From Beijing’s perspective, its exports of steel and other “carbon-intensive” products are one more reason – along with its still-moderate per capita emissions and its low standard of living – for rejecting mandatory caps on carbon emissions. Rich countries, it says, should cut their own emissions sharply and transfer technology so that China will not pollute as much as they did when they had their industrial booms.
Some leading environmental economists agree.
“The footprint of the rich countries is very large because they lay claim to resources in other countries,” says R. Andreas Kraemer, director of the Ecologic Institute for International and European Environmental Policy in Berlin. “China says, ‘Yes, our emissions are going up, but that’s because we make the goods that were previously made in Europe and the U.S.’ “
Germany is China’s mirror image. Polluting factories have migrated abroad. Coal mining has withered. Since 1990, Germany has reduced its annual carbon emissions by 19 percent, a period in which China’s contribution to global warming has gone from negligible to dominant.

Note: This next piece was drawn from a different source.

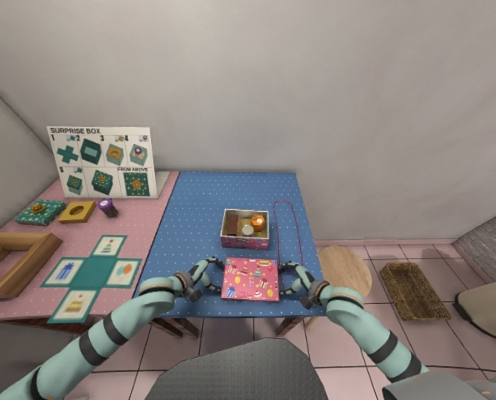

Germany’s transformation dates from the 1970s, with the first attempts to limit lead in gasoline. But it gained momentum in 1980, with the founding of the Green Party, the first environmental party to gain national prominence in Europe.
In 1986, prodded partly by the Chernobyl nuclear disaster in the Soviet Union, West Germany established a ministry dedicated to protecting the environment. It had plenty to do. Germany’s forests had been badly damaged by acid rain, soot and chemical pollutants from factories in the Ruhr. The Rhine River, which flows past the western edge of the Ruhr Valley, was devoid of marine life.

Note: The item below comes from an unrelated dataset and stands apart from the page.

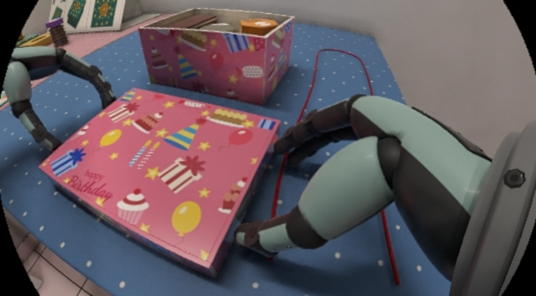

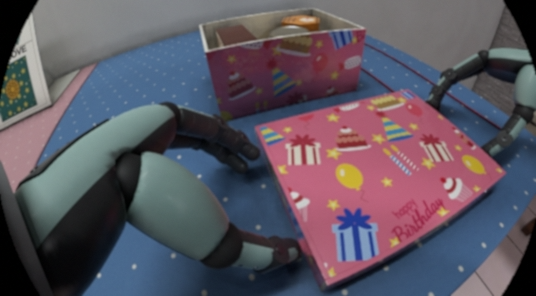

German reunification in 1990 saddled the country with East Germany’s low-grade brown coal plants – the dirtiest in Europe. Germany cleaned up the East, shutting many low-efficiency factories, and achieved sharp reductions in carbon emissions.
Dortmund and other Ruhr cities never fully recovered jobs lost to China. The unemployment rate in the city still hovers around 15 percent, 50 percent higher than the national average.

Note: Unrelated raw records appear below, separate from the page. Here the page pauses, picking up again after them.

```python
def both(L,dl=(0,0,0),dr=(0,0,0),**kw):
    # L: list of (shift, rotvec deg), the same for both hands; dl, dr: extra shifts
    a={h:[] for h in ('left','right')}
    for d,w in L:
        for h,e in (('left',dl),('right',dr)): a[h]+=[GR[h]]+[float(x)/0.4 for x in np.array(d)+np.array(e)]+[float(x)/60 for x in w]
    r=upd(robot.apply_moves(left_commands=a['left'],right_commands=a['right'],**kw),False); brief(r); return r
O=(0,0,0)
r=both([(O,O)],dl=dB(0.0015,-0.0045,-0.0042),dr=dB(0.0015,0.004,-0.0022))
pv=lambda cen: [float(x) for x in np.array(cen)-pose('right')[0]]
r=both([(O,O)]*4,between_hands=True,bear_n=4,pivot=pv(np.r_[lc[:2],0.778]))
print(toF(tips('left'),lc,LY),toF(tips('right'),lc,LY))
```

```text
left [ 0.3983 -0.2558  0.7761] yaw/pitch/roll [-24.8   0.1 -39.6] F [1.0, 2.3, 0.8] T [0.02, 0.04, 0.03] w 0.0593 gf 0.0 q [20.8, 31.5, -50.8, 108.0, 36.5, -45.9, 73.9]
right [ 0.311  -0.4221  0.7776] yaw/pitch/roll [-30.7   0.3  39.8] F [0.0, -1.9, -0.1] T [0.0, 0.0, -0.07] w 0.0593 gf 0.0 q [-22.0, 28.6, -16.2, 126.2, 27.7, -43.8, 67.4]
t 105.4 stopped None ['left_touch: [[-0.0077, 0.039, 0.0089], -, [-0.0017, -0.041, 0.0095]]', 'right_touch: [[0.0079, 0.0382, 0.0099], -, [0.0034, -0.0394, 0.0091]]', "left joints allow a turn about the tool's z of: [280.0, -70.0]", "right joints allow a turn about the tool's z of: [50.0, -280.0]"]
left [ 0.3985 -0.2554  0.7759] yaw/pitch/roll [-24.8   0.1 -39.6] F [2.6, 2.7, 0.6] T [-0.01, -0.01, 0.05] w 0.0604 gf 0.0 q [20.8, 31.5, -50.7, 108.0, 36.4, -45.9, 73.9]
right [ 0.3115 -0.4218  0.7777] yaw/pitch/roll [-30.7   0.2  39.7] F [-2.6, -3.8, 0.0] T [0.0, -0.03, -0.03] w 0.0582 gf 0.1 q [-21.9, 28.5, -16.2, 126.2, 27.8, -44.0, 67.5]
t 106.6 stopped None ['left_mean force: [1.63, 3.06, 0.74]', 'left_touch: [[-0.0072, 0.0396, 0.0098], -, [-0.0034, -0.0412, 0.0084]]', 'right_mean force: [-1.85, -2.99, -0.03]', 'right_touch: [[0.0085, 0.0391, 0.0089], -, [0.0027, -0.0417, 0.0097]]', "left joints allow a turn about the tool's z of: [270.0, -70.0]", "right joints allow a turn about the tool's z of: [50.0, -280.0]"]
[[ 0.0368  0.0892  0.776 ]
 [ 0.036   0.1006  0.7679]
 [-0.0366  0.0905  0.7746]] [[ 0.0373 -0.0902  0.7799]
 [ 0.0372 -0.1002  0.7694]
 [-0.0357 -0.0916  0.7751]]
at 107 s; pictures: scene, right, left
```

Yet, the region is a laboratory for how an industrial economy can make the transition to a post-industrial era. Once a byword for grit and grime, where drivers turned on car headlights midmorning to see through the haze of coal smoke, it has remade itself as a service economy and, increasingly, a cultural center.
In Essen, Zollverein, a depleted coal mine, has been converted into a museum and performing-arts venue. The complex is now a Unesco World Heritage Site.
Dortmund, which in 1960 had 40,000 people working in steel mills, now has barely 3,000. But there are 12,000 new jobs in information technology and 2,300 in nanotechnology, which took root here in the last five years.
Even the Phoenix site is rising again. The city has left two old blast furnaces there as the corroded centerpiece of what they hope will be an outdoor performing-arts complex. The government is spending $500 million to dig up the soil and remove chemical residues from a half-century of steel making.
“It took three generations to do this to the environment,” Schwarze-Rodrian of the Ruhr Business Development Agency said. “I think it’s reasonable that it will take a generation to fix.”